Functional Outcome and Quality of Life of Patients After Repair of Large Perianal Skin Defects for Paget's and Bowen's Disease
Imran Hassan*3,1, Heidi Chua2, Santhat Nivatvongs3, Cathy D. Schleck4, Dirk R. Larson4
1Department of Surgery, SIU School of Medicine, Springfield, IL; 2Department of Surgery, Mayo Clinic, Jacksonville, FL; 3Division of Colon and Rectal Surgery, Mayo Clinic, Rochester, MN; 4Section of Biostatistics, Mayo Clinic, Rochester, MN
Introduction: Surgical treatment of perianal Paget's (PD) and Bowen's (BD) disease requires wide local excision of skin and subcutaneous tissue. Various techniques have been described to be feasible in repairing the resultant perianal defect. We assessed functional outcomes and QoL of patients undergoing repair of large perianal defects after wide local excision for PD and BD.
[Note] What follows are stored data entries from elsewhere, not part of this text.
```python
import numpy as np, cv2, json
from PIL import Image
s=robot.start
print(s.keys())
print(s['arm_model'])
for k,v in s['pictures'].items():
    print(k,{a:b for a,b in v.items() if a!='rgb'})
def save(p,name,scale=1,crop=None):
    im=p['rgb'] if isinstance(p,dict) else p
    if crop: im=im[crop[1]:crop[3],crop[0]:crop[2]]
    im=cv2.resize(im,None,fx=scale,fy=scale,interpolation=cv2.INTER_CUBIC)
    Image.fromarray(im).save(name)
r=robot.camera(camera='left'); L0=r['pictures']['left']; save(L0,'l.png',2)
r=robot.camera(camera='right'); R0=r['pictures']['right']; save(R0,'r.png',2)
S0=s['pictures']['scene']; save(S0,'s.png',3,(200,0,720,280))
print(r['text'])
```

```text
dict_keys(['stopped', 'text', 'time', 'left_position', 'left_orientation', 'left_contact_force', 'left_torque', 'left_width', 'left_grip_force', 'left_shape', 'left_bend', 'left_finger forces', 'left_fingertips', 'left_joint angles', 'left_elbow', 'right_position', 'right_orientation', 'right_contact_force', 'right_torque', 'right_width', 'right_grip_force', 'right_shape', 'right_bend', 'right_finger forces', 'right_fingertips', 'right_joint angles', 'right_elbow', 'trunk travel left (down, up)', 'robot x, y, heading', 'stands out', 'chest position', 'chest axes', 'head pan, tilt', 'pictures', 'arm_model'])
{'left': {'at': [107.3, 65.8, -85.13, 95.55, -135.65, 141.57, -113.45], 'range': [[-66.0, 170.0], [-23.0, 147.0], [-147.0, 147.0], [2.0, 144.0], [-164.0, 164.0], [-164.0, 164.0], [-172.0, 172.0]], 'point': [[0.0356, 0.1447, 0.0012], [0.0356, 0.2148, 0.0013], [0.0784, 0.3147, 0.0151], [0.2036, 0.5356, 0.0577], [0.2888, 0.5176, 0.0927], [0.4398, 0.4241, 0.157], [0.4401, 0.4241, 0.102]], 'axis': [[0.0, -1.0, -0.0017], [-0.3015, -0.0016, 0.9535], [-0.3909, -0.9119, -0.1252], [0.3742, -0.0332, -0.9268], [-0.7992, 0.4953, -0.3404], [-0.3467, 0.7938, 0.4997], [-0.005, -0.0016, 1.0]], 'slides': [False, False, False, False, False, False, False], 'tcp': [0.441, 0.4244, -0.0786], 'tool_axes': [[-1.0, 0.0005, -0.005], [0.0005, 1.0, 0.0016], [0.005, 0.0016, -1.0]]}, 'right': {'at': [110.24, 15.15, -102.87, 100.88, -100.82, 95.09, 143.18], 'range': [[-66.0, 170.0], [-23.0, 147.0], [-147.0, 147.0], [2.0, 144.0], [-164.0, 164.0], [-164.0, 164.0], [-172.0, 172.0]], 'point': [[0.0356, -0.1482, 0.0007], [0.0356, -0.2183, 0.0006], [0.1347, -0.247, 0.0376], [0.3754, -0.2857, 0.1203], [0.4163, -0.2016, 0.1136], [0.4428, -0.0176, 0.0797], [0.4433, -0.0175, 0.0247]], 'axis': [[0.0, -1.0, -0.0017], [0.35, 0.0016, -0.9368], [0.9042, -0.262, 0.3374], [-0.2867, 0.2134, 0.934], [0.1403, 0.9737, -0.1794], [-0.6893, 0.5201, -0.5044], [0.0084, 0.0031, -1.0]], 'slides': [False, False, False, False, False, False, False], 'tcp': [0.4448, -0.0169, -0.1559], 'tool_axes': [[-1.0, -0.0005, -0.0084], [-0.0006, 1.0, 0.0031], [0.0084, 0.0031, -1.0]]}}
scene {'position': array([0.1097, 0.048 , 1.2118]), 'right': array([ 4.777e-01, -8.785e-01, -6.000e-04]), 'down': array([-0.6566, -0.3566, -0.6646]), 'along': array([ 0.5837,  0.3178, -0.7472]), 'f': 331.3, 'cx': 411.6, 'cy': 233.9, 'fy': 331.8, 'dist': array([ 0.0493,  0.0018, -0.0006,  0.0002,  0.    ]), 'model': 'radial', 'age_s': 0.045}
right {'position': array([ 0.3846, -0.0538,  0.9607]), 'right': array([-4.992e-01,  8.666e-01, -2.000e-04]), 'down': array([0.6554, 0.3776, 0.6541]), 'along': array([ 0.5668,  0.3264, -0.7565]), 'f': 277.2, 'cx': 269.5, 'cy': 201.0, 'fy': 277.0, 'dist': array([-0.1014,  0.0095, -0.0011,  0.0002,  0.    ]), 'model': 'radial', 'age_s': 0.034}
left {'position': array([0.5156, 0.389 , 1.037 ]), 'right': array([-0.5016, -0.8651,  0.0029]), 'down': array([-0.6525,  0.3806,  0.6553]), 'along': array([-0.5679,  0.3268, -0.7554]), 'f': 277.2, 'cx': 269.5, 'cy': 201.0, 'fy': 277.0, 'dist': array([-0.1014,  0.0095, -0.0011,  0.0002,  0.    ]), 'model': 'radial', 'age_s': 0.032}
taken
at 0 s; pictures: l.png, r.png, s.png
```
Methods: Between 1992 and 2004 at 2 institutions, 18 patients underwent repair of a defect involving at least half the circumference of the perianal region for PD (n=8) or BD (n=10) and were alive with intestinal continuity after 5-year median follow-up. Patients were mailed a standardized bowel function questionnaire, the fecal incontinence quality of life scale (FIQL) and the SF-36.
Results: Fourteen patients (78%) responded after a mean follow up of 7 years (Standard deviation 4). Median age was 61 years (range 48-84) with 12 females. Subcutaneous skin flaps (n=11) and split-thickness skin grafts (n=3) were used to repair the perianal defects, which were circumferential in 11 (78%). Responders were significantly older than nonresponders (mean age 64 vs. 50, P=0.02), but similar in gender, pathology and surgery type. Five patients did not report incontinence to either stool or mucous during the day or night. Nine patients reported some form of incontinence and completed the FIQL. The FIQL scores of patients reporting incontinence were lower for lifestyle (2.9 vs. 3.6, P<0.01), coping/behavior (2.5 vs. 3.3, P<0.01), and embarrassment (2.5 vs. 3.4, P=0.01), but not significantly different for depression (3.4 vs. 3.7, P=0.31) compared to controls without incontinence (Rockwood et al. Dis Colon rectum 2000;43:9-17). Mean SF-36 physical and mental summary scores of patients were not significantly different from the normative population (43 vs. 50, P=0.051 and 50 vs. 50, P=0.96) or between patients reporting incontinence and those who did not (41 vs. 48, P=0.30 and 49 vs. 52, P=0.76).
Conclusions: Functional results after repair of large perianal defects are acceptable and overall QoL is similar to normative population. A proportion of patients have some form of incontinence which impacts certain aspects of their QoL, although overall QoL is similar to patients without incontinence.